As far as private sufficiency, public luxury, the closest the U.S. has come to this ideal was during and after WWII, when income taxes were as high as 90 percent on the highest incomes. What occurred is probably far from what Hutchison and Monbiot envision for our future. People still got fabulously wealthy. It was also a time when average people gained a lot of material well-being and material excess. The automobile, previously a plaything of the rich, was in reach of the average worker and then became a necessity for just about everybody.
Yet this was also a time when there were investments in public luxury, I think a good example of this is the municipal pool. There used to be lot of them in the U.S. They were most often segregated, but they were still the result of cities and towns creating something for communities (OK, mostly white communities).
I read the short bit on citizen assemblies. I think it was about a page, so I didn’t get a very good sense of what the authors were explaining. I think there are a few things folks can do in the U.S. The first is to end gerrymandering.

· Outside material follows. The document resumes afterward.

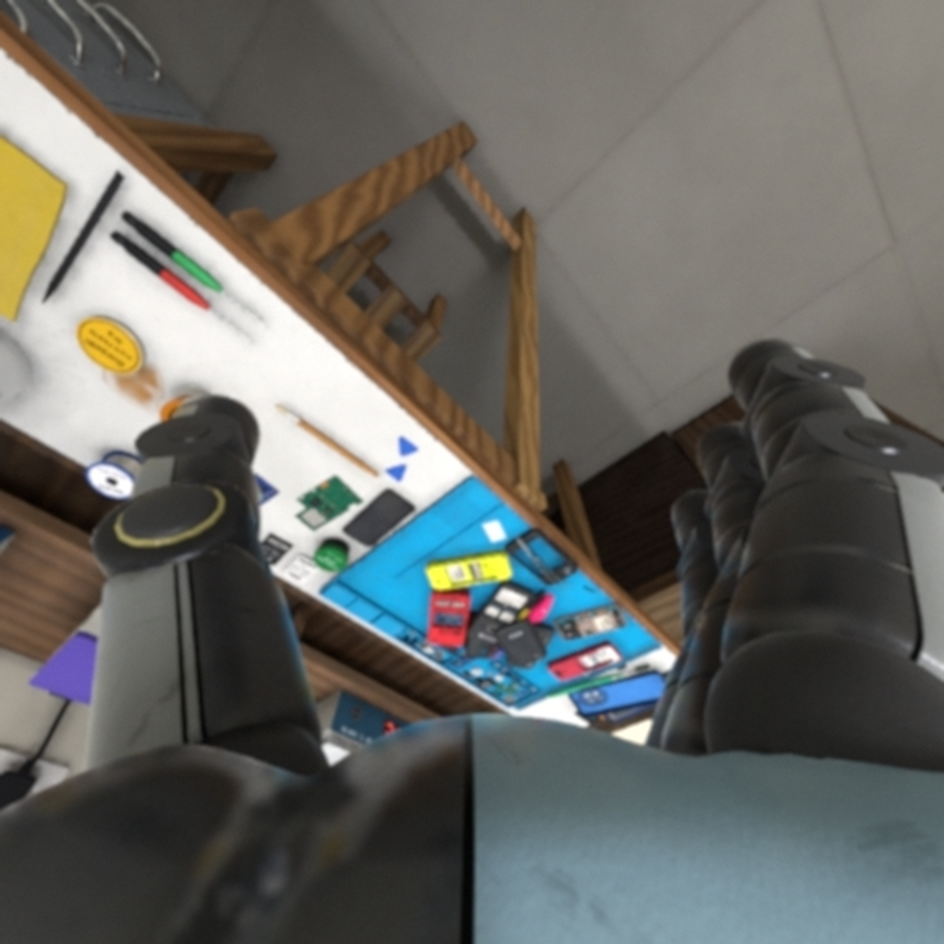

They recently had success doing that in Michigan, which had previously been gerrymandered by the GOP. No matter which party does the gerrymandering, it makes Congressional seats uncompetitive, hence congresspersons don’t have to be as responsive to their constituents.
The next thing to remember is what Howard Zinn said: “What matters most is not who is sitting in the White House, but ‘who is sitting in’ and who is marching outside the White House, pushing for change.” From what I remember from the women’s movement, the civil rights movement, and others, is that things changed, but only after a lot of people marched in the streets, wrote their representatives, ad otherwise raised a ruckus.
I really like this format of a conversation. It's got me thinking.